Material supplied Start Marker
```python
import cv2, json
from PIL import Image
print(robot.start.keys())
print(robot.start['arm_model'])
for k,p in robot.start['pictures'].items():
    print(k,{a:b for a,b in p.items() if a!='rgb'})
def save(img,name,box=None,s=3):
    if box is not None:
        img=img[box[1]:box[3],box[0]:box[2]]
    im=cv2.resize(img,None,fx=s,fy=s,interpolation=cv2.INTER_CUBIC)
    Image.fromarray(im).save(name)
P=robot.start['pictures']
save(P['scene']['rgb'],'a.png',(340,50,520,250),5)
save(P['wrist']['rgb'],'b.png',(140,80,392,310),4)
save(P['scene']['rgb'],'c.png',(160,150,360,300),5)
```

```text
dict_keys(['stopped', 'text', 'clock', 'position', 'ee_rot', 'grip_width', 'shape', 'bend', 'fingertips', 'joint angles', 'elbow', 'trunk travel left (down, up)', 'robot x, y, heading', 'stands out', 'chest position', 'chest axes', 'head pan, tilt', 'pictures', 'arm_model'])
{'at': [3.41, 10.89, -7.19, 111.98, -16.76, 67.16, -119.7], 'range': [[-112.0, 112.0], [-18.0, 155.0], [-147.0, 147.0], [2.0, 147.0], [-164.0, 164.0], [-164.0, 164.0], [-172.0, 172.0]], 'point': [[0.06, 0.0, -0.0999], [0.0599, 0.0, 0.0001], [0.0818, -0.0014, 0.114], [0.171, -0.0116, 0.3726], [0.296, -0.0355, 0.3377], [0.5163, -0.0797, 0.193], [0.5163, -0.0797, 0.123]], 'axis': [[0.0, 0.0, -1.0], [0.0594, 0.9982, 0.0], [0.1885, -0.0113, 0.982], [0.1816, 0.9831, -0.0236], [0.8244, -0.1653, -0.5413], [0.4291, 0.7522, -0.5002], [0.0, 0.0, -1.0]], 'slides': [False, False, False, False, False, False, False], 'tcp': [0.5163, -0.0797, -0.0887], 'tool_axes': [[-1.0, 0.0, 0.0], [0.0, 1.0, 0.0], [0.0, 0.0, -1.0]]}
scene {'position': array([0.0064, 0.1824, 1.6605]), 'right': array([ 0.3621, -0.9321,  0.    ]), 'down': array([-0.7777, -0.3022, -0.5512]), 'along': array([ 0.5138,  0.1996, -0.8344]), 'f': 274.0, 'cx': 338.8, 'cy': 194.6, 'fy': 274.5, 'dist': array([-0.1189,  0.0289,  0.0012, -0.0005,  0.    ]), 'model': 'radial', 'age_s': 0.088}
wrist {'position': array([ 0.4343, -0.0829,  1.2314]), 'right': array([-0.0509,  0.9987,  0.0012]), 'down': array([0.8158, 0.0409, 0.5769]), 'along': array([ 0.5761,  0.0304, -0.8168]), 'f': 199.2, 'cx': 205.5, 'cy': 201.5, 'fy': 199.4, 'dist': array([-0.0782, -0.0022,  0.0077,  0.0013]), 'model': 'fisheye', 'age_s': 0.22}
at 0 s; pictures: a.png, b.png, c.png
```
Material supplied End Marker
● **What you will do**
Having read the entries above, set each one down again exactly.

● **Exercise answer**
```python
import cv2, json
from PIL import Image
print(robot.start.keys())
print(robot.start['arm_model'])
for k,p in robot.start['pictures'].items():
    print(k,{a:b for a,b in p.items() if a!='rgb'})
def save(img,name,box=None,s=3):
    if box is not None:
        img=img[box[1]:box[3],box[0]:box[2]]
    im=cv2.resize(img,None,fx=s,fy=s,interpolation=cv2.INTER_CUBIC)
    Image.fromarray(im).save(name)
P=robot.start['pictures']
save(P['scene']['rgb'],'a.png',(340,50,520,250),5)
save(P['wrist']['rgb'],'b.png',(140,80,392,310),4)
save(P['scene']['rgb'],'c.png',(160,150,360,300),5)
```

```text
dict_keys(['stopped', 'text', 'clock', 'position', 'ee_rot', 'grip_width', 'shape', 'bend', 'fingertips', 'joint angles', 'elbow', 'trunk travel left (down, up)', 'robot x, y, heading', 'stands out', 'chest position', 'chest axes', 'head pan, tilt', 'pictures', 'arm_model'])
{'at': [3.41, 10.89, -7.19, 111.98, -16.76, 67.16, -119.7], 'range': [[-112.0, 112.0], [-18.0, 155.0], [-147.0, 147.0], [2.0, 147.0], [-164.0, 164.0], [-164.0, 164.0], [-172.0, 172.0]], 'point': [[0.06, 0.0, -0.0999], [0.0599, 0.0, 0.0001], [0.0818, -0.0014, 0.114], [0.171, -0.0116, 0.3726], [0.296, -0.0355, 0.3377], [0.5163, -0.0797, 0.193], [0.5163, -0.0797, 0.123]], 'axis': [[0.0, 0.0, -1.0], [0.0594, 0.9982, 0.0], [0.1885, -0.0113, 0.982], [0.1816, 0.9831, -0.0236], [0.8244, -0.1653, -0.5413], [0.4291, 0.7522, -0.5002], [0.0, 0.0, -1.0]], 'slides': [False, False, False, False, False, False, False], 'tcp': [0.5163, -0.0797, -0.0887], 'tool_axes': [[-1.0, 0.0, 0.0], [0.0, 1.0, 0.0], [0.0, 0.0, -1.0]]}
scene {'position': array([0.0064, 0.1824, 1.6605]), 'right': array([ 0.3621, -0.9321,  0.    ]), 'down': array([-0.7777, -0.3022, -0.5512]), 'along': array([ 0.5138,  0.1996, -0.8344]), 'f': 274.0, 'cx': 338.8, 'cy': 194.6, 'fy': 274.5, 'dist': array([-0.1189,  0.0289,  0.0012, -0.0005,  0.    ]), 'model': 'radial', 'age_s': 0.088}
wrist {'position': array([ 0.4343, -0.0829,  1.2314]), 'right': array([-0.0509,  0.9987,  0.0012]), 'down': array([0.8158, 0.0409, 0.5769]), 'along': array([ 0.5761,  0.0304, -0.8168]), 'f': 199.2, 'cx': 205.5, 'cy': 201.5, 'fy': 199.4, 'dist': array([-0.0782, -0.0022,  0.0077,  0.0013]), 'model': 'fisheye', 'age_s': 0.22}
at 0 s; pictures: a.png, b.png, c.png
```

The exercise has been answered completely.